Никогда не любил. Моя вода, с детства — торфяные пруды
Подмосковья. От двух-трех заездов на Черное море осталось
тяжкое чувство духоты, толпы, погруженности в поток чужих сил
и физиологии, — как от залитой потом электрички в июле. И море,
яркое, яростное даже в покое, другое – лишь усиливало
желание вернуться к темным ледяным омутам,
где слышен даже шорох стрекоз.
Но вот сейчас,
когда литературный разговор, то,
чем мы на самом деле жили всю жизнь,
в клубах и домашних салонах, дачными вечерами
под Солнечногорском и в Кратово, зимними ночами
на Ярославском или Каширском шоссе, — слился
с мягким хоровым рефреном светлых волн, — всё
ожило, задышало, заиграло, вернулось,
в это утро, в Леванте.

 

Герои «Своего времени» очень литературоцентричны. Видимо, можно сказать, что сам жанр «Своего времени» — литературный разговор.

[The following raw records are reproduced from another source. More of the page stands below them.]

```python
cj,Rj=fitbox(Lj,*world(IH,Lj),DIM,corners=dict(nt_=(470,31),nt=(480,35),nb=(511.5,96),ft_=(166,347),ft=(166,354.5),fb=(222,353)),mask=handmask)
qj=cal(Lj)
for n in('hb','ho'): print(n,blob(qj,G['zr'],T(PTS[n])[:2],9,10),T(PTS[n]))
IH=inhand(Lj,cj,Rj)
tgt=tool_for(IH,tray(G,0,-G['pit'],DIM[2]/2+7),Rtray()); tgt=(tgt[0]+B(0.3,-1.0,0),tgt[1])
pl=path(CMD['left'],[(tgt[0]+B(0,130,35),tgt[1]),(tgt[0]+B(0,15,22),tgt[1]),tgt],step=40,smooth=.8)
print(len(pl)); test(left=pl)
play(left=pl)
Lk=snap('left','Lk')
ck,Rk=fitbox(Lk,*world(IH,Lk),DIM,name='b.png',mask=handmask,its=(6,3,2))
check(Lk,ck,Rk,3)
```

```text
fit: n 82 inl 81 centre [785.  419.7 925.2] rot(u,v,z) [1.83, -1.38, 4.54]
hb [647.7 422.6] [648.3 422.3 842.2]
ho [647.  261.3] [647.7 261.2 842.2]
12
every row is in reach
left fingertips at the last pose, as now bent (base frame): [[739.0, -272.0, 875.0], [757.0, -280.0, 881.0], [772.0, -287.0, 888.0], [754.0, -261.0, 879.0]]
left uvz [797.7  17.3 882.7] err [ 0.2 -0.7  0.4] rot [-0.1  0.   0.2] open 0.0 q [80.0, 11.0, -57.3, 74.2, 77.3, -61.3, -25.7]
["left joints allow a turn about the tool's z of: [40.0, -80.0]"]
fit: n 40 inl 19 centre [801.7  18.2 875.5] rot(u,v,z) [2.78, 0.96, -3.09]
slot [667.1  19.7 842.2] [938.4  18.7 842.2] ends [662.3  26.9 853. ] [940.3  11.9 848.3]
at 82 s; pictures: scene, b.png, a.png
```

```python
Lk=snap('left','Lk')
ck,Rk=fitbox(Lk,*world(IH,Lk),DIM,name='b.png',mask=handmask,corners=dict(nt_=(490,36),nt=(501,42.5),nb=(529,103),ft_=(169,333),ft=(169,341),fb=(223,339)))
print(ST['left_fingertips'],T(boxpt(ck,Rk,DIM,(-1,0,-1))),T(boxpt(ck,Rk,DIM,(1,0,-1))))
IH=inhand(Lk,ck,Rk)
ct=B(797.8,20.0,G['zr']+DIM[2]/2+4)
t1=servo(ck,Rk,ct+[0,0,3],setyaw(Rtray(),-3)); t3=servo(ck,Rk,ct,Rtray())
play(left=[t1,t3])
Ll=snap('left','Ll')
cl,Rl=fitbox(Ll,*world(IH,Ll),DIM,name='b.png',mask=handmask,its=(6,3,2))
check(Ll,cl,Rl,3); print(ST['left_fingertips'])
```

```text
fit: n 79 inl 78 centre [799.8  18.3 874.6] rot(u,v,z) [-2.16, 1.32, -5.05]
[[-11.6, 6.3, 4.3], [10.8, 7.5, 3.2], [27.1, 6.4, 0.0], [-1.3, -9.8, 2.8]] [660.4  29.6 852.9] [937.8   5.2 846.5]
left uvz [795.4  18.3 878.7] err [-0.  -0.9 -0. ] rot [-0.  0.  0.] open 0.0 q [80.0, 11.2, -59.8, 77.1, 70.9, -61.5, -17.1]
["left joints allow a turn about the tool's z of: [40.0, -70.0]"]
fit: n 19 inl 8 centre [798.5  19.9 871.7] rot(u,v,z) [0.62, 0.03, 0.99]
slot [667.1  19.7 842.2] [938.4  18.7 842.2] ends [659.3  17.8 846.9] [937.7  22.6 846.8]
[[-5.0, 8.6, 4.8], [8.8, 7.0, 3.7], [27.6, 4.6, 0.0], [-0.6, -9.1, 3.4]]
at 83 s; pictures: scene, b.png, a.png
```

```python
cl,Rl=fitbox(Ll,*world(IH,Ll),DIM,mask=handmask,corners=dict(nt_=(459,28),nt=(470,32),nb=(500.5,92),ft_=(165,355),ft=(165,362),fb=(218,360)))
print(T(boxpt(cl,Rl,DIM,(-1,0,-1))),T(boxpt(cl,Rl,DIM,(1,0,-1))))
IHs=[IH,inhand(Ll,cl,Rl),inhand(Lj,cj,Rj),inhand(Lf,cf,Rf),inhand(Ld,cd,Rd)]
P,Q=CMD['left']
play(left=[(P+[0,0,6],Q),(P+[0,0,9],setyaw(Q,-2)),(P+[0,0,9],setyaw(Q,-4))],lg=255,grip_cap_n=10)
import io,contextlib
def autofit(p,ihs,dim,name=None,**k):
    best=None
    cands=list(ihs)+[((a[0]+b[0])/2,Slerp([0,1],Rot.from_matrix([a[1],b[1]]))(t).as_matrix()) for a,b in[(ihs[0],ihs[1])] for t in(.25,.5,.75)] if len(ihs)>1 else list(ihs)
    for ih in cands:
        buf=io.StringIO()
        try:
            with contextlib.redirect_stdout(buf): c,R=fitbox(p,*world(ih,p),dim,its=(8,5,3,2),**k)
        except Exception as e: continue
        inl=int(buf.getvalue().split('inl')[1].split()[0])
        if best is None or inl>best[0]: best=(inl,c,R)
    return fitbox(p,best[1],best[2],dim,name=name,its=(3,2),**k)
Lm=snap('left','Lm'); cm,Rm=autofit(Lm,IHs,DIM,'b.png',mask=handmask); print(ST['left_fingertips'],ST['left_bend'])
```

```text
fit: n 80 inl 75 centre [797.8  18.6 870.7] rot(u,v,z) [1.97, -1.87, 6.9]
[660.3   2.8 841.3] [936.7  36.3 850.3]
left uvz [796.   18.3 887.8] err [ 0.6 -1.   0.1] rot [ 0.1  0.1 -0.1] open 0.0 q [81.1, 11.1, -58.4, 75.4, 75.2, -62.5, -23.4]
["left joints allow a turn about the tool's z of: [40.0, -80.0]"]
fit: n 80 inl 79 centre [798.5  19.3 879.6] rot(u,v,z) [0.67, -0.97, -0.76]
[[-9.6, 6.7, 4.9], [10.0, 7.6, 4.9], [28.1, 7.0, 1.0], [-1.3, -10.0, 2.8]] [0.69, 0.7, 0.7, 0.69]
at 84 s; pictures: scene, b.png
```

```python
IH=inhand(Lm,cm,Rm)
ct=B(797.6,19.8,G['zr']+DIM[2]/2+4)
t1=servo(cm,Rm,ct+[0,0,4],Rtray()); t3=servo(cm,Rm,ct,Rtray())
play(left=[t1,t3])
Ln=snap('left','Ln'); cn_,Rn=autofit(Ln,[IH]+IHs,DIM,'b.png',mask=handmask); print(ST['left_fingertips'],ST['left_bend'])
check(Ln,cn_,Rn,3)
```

Альманах «Эпсилон-салон» возник из общения, из бесконечного разговора о литературе нескольких человек. Стал как бы овеществленной формой этого разговора. Это и осталось чуть ли не единственным реальным, предметным, что было в тогдашней жизни — кроме собственно текстов. Общая форма существования. Нечто среднее между чеховской дачей (переходное время, между «укладами» и сознаниями, промежуточность, ускользание времени между пальцами...) — и «шарашкой» (любимое дело, но в тюремных условиях)…

В главе, посвященной кругу альманаха «Эпсилон-салон», внимание сконцентрировано на антропологии «литературного диссидентства». Оно в известном смысле было «шире» политического диссидентства. Мы отказывались от любого соотношения, от любого «анти», предполагающего нахождение в одной плоскости с тем, что отрицается. И манифестировали построение пространства для альтернативной жизни, свободной от связей не только с подсоветским, но и с социальным миром вообще. Как это было — читайте «Свое время».